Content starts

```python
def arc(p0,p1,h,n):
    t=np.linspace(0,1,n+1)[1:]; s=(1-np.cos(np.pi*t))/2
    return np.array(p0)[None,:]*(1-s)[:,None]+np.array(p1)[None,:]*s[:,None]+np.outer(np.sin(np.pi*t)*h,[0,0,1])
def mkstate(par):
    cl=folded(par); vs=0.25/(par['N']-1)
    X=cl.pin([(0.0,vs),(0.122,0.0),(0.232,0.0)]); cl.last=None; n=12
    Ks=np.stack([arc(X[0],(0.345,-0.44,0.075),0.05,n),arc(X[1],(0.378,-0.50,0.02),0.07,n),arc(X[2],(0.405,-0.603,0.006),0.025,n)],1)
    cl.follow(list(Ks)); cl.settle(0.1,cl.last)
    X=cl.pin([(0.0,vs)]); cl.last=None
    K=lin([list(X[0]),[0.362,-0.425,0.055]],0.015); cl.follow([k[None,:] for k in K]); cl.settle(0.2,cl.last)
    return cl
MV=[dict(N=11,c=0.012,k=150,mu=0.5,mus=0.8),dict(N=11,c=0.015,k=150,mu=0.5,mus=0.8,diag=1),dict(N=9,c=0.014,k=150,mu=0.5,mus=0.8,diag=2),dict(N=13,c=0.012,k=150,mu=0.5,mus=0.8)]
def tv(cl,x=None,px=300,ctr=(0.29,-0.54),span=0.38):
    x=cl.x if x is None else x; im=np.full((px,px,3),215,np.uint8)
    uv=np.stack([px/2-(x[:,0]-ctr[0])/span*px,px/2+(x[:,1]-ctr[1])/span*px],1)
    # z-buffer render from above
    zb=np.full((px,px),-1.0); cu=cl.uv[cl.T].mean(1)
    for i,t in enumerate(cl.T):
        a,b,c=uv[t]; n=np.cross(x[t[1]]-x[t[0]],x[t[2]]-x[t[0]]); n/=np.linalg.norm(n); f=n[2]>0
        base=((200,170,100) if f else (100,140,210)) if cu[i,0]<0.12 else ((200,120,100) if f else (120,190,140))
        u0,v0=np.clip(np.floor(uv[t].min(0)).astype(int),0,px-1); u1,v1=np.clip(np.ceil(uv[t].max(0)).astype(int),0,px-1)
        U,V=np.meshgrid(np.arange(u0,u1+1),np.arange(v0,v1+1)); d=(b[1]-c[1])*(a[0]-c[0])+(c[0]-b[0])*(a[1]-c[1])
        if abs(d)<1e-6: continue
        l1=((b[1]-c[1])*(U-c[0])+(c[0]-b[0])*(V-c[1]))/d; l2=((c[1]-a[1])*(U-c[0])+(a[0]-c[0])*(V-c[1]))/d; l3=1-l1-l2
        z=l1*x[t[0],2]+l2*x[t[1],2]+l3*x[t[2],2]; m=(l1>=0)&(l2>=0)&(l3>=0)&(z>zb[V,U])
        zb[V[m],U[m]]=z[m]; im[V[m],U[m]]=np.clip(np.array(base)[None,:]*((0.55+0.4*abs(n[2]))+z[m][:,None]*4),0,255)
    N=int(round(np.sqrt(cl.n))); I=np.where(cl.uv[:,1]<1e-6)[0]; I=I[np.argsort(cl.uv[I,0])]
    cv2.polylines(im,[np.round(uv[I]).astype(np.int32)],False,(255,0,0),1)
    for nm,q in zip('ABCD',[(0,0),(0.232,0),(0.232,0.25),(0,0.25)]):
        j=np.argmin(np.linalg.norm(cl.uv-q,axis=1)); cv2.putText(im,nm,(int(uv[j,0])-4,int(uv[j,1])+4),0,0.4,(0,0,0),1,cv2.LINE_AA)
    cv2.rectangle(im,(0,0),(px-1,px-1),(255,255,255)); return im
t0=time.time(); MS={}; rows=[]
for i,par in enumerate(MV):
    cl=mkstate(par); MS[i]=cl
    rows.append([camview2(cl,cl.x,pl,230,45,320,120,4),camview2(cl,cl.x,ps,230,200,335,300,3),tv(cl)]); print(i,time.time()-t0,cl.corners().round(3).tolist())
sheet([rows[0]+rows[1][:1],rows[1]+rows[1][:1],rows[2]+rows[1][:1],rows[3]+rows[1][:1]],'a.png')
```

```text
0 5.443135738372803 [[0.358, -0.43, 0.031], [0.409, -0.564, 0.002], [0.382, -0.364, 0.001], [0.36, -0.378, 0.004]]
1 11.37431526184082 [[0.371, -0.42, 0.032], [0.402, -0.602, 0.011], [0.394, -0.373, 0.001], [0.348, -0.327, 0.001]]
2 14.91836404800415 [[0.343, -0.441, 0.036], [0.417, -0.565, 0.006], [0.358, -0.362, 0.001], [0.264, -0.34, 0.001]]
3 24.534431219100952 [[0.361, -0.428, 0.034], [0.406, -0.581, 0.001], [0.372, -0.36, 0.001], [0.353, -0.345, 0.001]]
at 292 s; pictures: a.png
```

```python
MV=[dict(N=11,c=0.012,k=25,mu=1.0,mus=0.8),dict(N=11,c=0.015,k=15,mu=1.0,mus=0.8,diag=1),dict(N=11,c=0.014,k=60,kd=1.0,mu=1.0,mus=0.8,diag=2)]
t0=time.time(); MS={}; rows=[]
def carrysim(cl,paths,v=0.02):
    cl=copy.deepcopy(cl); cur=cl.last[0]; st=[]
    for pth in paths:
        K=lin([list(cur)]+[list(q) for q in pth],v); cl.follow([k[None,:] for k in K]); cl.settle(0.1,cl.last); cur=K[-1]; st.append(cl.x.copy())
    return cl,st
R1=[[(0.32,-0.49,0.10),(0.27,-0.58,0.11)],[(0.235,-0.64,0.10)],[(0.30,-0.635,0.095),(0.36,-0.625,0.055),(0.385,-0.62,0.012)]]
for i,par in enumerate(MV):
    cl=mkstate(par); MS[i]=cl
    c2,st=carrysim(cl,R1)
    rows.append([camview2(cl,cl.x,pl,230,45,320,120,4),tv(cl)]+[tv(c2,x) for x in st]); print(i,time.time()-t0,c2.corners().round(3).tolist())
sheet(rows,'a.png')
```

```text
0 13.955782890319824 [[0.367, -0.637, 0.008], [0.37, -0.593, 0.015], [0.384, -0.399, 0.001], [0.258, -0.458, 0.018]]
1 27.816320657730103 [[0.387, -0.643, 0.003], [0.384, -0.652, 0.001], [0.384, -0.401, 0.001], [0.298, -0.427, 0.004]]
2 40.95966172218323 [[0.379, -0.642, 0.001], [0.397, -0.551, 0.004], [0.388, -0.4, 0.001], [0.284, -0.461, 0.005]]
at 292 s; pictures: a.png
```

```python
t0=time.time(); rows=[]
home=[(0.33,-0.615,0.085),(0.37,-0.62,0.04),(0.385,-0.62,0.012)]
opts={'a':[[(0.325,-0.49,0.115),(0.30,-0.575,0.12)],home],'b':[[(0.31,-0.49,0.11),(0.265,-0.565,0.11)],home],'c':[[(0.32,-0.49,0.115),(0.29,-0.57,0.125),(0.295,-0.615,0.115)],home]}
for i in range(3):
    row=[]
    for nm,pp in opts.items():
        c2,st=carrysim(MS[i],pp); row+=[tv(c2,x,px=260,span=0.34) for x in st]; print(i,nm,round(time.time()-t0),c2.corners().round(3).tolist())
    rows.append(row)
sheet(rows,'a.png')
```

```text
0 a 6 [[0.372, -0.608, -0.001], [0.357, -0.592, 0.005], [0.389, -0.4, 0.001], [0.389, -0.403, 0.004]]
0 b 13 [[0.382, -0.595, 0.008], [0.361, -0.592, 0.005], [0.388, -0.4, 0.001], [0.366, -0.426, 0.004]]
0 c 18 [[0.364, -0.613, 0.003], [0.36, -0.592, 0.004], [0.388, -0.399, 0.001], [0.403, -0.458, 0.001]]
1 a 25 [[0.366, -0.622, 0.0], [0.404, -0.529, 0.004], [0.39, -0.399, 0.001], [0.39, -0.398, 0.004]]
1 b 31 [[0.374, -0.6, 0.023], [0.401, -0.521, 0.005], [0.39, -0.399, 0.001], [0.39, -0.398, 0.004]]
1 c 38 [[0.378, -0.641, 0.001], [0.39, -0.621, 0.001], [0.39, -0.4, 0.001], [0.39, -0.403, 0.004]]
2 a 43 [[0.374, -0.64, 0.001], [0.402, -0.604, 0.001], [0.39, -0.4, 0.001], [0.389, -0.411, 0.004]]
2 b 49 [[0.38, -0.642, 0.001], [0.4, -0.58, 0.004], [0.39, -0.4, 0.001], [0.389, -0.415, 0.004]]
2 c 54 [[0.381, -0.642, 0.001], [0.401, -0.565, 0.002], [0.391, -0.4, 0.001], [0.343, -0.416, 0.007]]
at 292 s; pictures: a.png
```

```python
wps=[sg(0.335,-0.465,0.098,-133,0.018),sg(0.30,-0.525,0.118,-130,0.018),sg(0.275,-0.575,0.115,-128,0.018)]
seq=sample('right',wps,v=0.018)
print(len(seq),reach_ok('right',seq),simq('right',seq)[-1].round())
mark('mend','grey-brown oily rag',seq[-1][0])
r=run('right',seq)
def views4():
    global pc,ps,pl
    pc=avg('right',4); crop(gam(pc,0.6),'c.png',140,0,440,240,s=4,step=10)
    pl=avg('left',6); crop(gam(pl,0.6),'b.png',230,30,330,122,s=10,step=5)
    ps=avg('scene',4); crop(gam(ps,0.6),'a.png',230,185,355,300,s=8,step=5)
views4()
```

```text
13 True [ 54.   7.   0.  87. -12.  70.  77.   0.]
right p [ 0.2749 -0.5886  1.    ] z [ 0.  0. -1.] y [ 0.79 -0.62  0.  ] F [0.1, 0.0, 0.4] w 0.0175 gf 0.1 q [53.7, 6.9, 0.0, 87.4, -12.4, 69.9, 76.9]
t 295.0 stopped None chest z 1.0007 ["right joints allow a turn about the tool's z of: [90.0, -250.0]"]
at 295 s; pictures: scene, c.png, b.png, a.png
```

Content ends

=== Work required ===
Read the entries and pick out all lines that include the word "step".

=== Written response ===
    pc=avg('right',4); crop(gam(pc,0.6),'c.png',140,0,440,240,s=4,step=10)
    pl=avg('left',6); crop(gam(pl,0.6),'b.png',230,30,330,122,s=10,step=5)
    ps=avg('scene',4); crop(gam(ps,0.6),'a.png',230,185,355,300,s=8,step=5)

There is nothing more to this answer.